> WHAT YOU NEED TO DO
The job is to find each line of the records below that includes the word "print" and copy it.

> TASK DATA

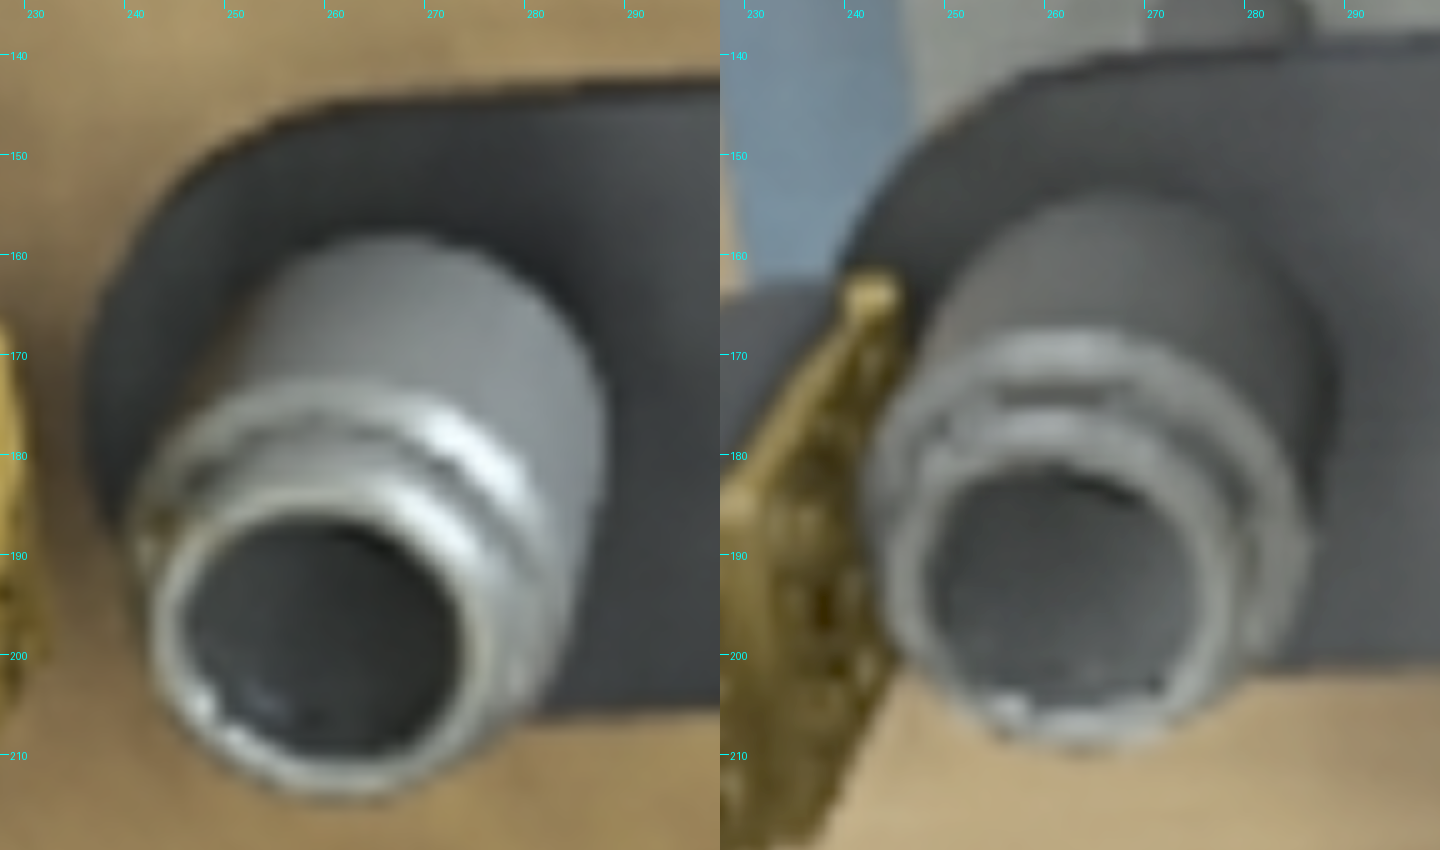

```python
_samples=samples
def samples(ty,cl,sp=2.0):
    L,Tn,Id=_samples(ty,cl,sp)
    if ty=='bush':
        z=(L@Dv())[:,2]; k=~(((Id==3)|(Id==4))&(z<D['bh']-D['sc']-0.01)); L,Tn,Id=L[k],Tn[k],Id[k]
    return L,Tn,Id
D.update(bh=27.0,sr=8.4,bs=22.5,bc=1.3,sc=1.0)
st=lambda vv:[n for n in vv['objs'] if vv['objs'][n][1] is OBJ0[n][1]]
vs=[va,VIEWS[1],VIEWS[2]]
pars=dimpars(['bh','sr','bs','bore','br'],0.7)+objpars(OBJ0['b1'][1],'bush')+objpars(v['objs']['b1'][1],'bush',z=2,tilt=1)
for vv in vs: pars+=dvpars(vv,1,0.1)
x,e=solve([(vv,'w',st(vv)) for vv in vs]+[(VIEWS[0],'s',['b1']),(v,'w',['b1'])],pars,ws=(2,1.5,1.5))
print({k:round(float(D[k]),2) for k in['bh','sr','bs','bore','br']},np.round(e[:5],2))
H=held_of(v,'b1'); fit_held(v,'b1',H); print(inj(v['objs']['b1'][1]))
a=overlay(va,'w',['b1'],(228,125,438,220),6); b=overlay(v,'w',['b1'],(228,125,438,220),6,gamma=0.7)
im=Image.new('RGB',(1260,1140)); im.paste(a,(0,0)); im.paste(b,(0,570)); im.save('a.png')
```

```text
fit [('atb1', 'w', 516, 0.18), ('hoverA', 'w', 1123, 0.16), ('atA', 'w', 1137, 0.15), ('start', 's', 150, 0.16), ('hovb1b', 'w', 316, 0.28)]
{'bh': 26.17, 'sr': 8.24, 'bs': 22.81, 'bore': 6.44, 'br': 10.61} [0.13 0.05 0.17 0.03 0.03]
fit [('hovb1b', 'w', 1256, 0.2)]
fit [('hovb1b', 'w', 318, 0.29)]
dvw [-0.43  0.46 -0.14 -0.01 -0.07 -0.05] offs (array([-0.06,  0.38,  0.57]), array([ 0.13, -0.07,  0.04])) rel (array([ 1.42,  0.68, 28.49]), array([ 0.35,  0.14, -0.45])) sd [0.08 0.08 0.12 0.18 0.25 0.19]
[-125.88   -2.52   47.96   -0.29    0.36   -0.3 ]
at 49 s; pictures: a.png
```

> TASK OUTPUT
print({k:round(float(D[k]),2) for k in['bh','sr','bs','bore','br']},np.round(e[:5],2))
H=held_of(v,'b1'); fit_held(v,'b1',H); print(inj(v['objs']['b1'][1]))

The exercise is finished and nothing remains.